Comparative study of Citizenship test for Naturalization in Islamic Republic of Iran, United States and Canada

Document Type : Original Article

Authors

1 Assistant Professor, Department of Public Law, Faculty of Law, Shahid Beheshti University, Tehran, Iran

2 Ph.D student of Public Law, Department of Public Law, Faculty of Law and Political Science, University of Tehran, Tehran, Iran

10.48300/jlr.2022.360367.2176

Abstract

Nationality has been described as a legal-political relationship between citizens and the government. This nationality is transferred more than other ways else by birth compulsorily. However, the wide range of asylum and migration across a country's geographical borders has led people of different nationalities to apply for new citizenship.
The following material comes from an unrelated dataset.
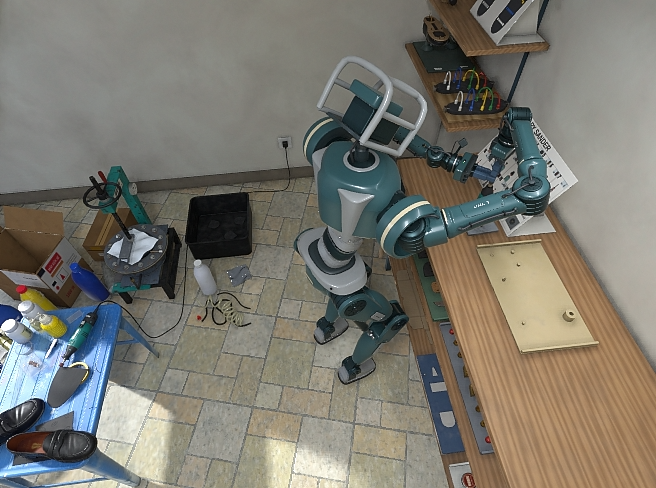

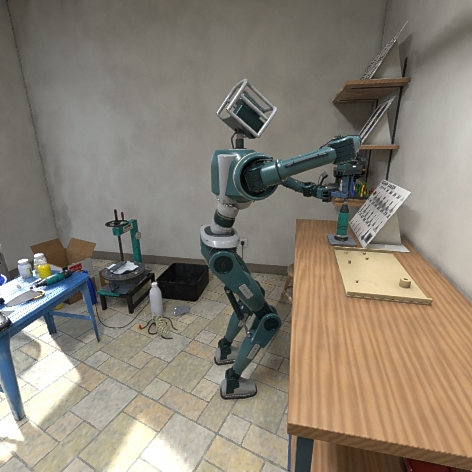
But in order to obtain new citizenship, governments, based on the related higher policies, set the minimum conditions and criteria for obtaining citizenship, and finally, in the process that is known in the world today as "Citizenship Test" or "Nationality Test", Acquisition of these conditions is examined individually.
Islamic Republic of Iran has been facing asylum and migration from neighboring countries, especially Afghanistan, Iraq and Pakistan, for nearly 50 years. The guests who are present for approximately half a century and we deal with the third generation of this group of people in society. Conditions are also defined for granting Iranian citizenship to foreign nationals residing in Iran, and finally the degree of integration and knowledge of these individuals towards Iranian society is measured in a process called "constitutional test". In this article, we have tried to analyze and evaluate the constitutional test with a critical approach, will follow by suggestions based on the results of the comparative evaluation with the citizenship test system in the United States and Canada.